Очень скоро мы оба поняли, что случилось. Мы полюбили друг друга. И не стеснялись в этом друг другу признаться и говорить об этом — и с тех пор наши отношения были такими откровенными… Мы считали себя любовниками — так ведь оно и было, и все это продолжалось примерно год. Я думаю, когда любишь, бывают куда более трудные ситуации, но только сейчас что-то ничего не вспомню для примера. Но мотать пожизненный срок и влюбиться в женщину, которая в тюрьме появляется два раза в неделю да еще и замужем, — такое случается не каждый день. Нет, мы не были любовниками в физическом смысле — потому что там это было невозможно, но во всем остальном, да, мы были любовниками. Мы продолжали встречаться, потому что знали, что когда-нибудь ситуация переменится и мы будем вместе полностью. И эта надежда не позволяла нашему роману превратиться в печальную безысходную историю. Это было лучшее из возможного в тех условиях, и мы оба принимали все как есть и решили набраться терпения и ждать. Во время наших встреч мы, конечно, осторожничали, даже старались не прикасаться друг к другу. Но только для нас это не имело большого значения.
Потом меня перевели в другую тюрьму, на север. Моя первая мысль была: ну, вот и все. А получилось совсем наоборот. Ничего не кончилось, и во многом даже нам стало легче: теперь мы хоть могли переписываться. Она мне сообщила, что ушла от мужа, взяла опять свою девичью фамилию, и я мог писать ей на ее лондонскую квартиру. Она ко мне не приезжала, правда. Для нее это было рискованно — навещать меня, ведь кто-то из тюремного персонала мог ее узнать. В письмах мы выражали свои чувства куда свободнее, мы только не вспоминали о том, при каких обстоятельствах познакомились.
Здорово было! Это было хорошее время, потому что во мне что-то проснулось — чувства, любовь, я любил, меня любили… Нельзя думать, что это меня полностью изменило, потому что все мои чувства, надо думать, изначально были в моей душе… и Дженнифер их разглядела. Она помогла раскрыться доброй половине моей души. В тюрьме внутри меня как бы два человека сидели: один был вредным скандалистом, а другой — полюбил. Оба соединялись во мне, они противоречили друг другу, но оба уживались в одном человеке…
Тогда я мог получать увольнительные домой на уикэнд, если мне было с кем провести время. И я уезжал к Дженнифер. Она уже тогда развелась, ушла из тюремной системы и получила место где-то в Средней Англии. У нее была квартира, куда я приезжал на увольнительные. Мы ничего не обсуждали с ней заранее, но знали, что для обоих это будет испытанием…

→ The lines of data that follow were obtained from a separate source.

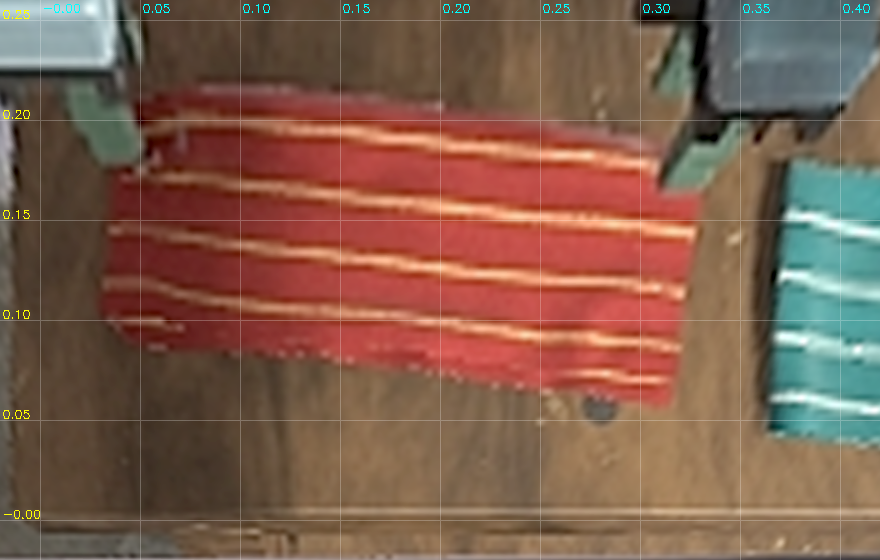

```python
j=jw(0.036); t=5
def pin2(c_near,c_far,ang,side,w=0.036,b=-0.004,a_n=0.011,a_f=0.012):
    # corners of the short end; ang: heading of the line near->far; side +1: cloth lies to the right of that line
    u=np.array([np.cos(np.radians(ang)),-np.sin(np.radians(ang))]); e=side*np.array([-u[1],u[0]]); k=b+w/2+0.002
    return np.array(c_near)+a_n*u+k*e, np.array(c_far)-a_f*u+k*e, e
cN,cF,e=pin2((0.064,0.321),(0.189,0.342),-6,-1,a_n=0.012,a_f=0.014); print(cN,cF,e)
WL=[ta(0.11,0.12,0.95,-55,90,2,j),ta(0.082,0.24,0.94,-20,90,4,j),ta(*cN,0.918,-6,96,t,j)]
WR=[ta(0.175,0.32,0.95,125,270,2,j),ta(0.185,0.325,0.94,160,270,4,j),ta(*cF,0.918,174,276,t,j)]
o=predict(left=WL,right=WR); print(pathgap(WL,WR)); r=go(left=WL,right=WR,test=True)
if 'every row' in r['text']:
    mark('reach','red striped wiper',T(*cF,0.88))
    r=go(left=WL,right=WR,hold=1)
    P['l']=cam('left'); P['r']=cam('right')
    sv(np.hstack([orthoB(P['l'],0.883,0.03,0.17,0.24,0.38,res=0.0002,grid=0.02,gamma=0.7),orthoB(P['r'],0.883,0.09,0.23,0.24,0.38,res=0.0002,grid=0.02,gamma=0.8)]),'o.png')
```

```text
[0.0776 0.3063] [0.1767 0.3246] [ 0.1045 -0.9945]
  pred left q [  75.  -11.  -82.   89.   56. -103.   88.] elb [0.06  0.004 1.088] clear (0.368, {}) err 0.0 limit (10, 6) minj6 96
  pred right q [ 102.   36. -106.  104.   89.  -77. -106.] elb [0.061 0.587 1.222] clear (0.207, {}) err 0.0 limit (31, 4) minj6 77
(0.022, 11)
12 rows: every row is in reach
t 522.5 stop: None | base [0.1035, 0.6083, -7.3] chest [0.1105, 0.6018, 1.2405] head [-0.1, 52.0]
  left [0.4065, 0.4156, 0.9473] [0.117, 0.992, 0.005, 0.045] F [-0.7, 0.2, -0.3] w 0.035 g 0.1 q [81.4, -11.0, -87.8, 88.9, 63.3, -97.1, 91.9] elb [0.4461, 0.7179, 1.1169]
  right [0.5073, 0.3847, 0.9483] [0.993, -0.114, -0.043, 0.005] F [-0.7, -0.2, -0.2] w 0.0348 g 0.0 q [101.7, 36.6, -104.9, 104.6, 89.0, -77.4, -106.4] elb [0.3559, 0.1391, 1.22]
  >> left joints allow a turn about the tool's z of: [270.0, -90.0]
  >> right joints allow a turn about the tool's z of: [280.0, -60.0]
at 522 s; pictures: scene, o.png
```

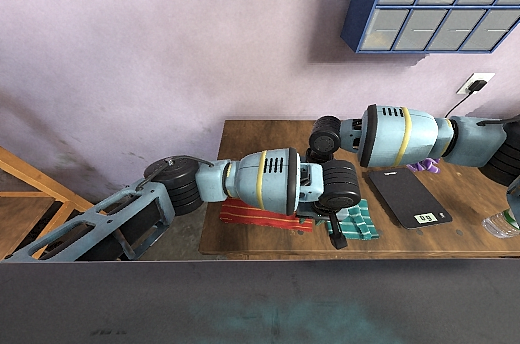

Но никаких осложнений не возникло — наоборот, все оказалось довольно просто. Все было совершенно нормально и естественно, ни в чем никаких трудностей… И когда я ушел из общежития и переехал к ней, нам казалось, что мы прожили вместе уже много лет. Думаю, еще может возникнуть одна проблема, но пока мы об этом не задумываемся. И ведь опять — может возникнуть, а может, и нет, кто знает? Могут сказать: вы обязательно расстанетесь! Потому что у нас большая разница в возрасте: мне тридцать шесть: а ей пятьдесят семь — это много, конечно. Так что поживем — увидим.
Грузный мужчина в поношенной футболке и джинсах, ростом в шесть футов четыре дюйма и весом почти в 130 кг с трудом умещался на двухместной кушетке, стоявшей в углу гостиной на первом этаже его небольшого дома. Он говорил тихо, с северным акцентом и время от времени потягивал апельсиновый сок из высокого стакана в зеленую и красную полоску. Ему было тридцать два года.
— О тюрьме… Что вам рассказать о девяти годах тюрьмы, такого, что другие не рассказывали. Мне было девятнадцать, когда я получил срок — к тому времени я уже просидел почти год в камере предзаключения. Мои домашние меня не позабыли. Хотя я сидел в Брикстоне — дожидался там суда, а они жили здесь, на севере, меня регулярно навещали. Они знали — и я знал, — что мне грозит пожизненное и никакого иного варианта быть не может. Нас только одно волновало — скоро ли состоится суд, и потом — сколько мне предстоит сидеть. Очень трудно сейчас описывать свои ощущения после того, как мне огласили приговор. Наверное, облегчение: ожидание кончилось. Родители были просто убиты, хотя я им сразу сказал, что надеяться не на что. А я смирился. Я был соучастником бессмысленного убийства. Убили человека, которого я не знал, не ссорился с ним, даже почти и не разговаривал. Так если честно — какое наказание я должен был понести? На этот вопрос ответить невозможно: все, что можно сказать, — так это то, что я заслуживал куда более суровой кары!